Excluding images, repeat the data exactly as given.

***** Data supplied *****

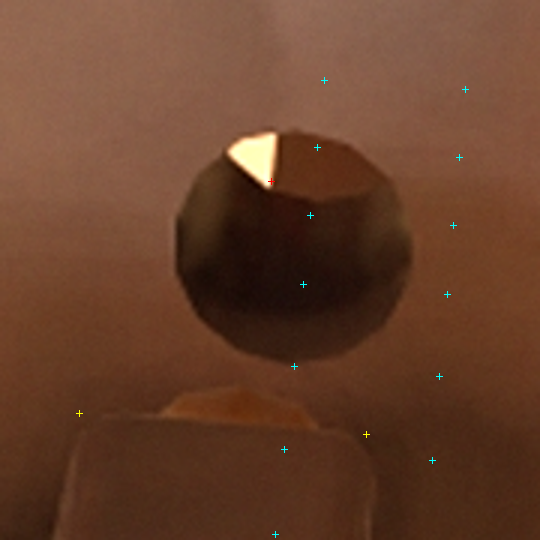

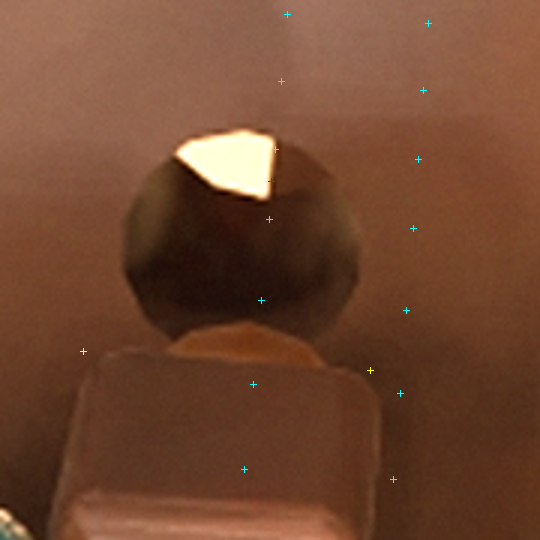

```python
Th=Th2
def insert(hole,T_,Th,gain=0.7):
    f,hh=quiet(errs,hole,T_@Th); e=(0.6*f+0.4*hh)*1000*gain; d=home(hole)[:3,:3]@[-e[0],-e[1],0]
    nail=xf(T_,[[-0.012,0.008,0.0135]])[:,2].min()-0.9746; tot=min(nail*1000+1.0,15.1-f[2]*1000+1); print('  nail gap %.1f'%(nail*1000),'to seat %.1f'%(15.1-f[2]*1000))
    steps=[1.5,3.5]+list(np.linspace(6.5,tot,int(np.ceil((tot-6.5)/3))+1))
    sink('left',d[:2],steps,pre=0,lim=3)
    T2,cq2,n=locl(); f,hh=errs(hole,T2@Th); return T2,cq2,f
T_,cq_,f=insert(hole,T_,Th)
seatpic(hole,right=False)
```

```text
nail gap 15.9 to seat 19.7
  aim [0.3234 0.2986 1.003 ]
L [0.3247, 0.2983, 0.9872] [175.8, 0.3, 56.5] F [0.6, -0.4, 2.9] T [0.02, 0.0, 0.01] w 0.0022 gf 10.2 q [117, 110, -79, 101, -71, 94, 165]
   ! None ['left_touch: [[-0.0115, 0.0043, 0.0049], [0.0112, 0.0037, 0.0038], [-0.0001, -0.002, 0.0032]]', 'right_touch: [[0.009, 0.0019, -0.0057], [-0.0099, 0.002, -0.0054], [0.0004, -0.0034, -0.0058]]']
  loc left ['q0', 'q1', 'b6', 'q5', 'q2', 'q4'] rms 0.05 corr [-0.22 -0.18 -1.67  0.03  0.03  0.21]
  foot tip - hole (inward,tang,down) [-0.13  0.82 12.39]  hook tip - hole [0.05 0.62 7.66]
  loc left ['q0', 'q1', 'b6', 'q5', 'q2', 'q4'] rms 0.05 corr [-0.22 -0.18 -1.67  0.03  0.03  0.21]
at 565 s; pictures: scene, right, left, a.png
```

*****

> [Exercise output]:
```python
Th=Th2
def insert(hole,T_,Th,gain=0.7):
    f,hh=quiet(errs,hole,T_@Th); e=(0.6*f+0.4*hh)*1000*gain; d=home(hole)[:3,:3]@[-e[0],-e[1],0]
    nail=xf(T_,[[-0.012,0.008,0.0135]])[:,2].min()-0.9746; tot=min(nail*1000+1.0,15.1-f[2]*1000+1); print('  nail gap %.1f'%(nail*1000),'to seat %.1f'%(15.1-f[2]*1000))
    steps=[1.5,3.5]+list(np.linspace(6.5,tot,int(np.ceil((tot-6.5)/3))+1))
    sink('left',d[:2],steps,pre=0,lim=3)
    T2,cq2,n=locl(); f,hh=errs(hole,T2@Th); return T2,cq2,f
T_,cq_,f=insert(hole,T_,Th)
seatpic(hole,right=False)
```

```text
nail gap 15.9 to seat 19.7
  aim [0.3234 0.2986 1.003 ]
L [0.3247, 0.2983, 0.9872] [175.8, 0.3, 56.5] F [0.6, -0.4, 2.9] T [0.02, 0.0, 0.01] w 0.0022 gf 10.2 q [117, 110, -79, 101, -71, 94, 165]
   ! None ['left_touch: [[-0.0115, 0.0043, 0.0049], [0.0112, 0.0037, 0.0038], [-0.0001, -0.002, 0.0032]]', 'right_touch: [[0.009, 0.0019, -0.0057], [-0.0099, 0.002, -0.0054], [0.0004, -0.0034, -0.0058]]']
  loc left ['q0', 'q1', 'b6', 'q5', 'q2', 'q4'] rms 0.05 corr [-0.22 -0.18 -1.67  0.03  0.03  0.21]
  foot tip - hole (inward,tang,down) [-0.13  0.82 12.39]  hook tip - hole [0.05 0.62 7.66]
  loc left ['q0', 'q1', 'b6', 'q5', 'q2', 'q4'] rms 0.05 corr [-0.22 -0.18 -1.67  0.03  0.03  0.21]
at 565 s; pictures: scene, right, left, a.png
```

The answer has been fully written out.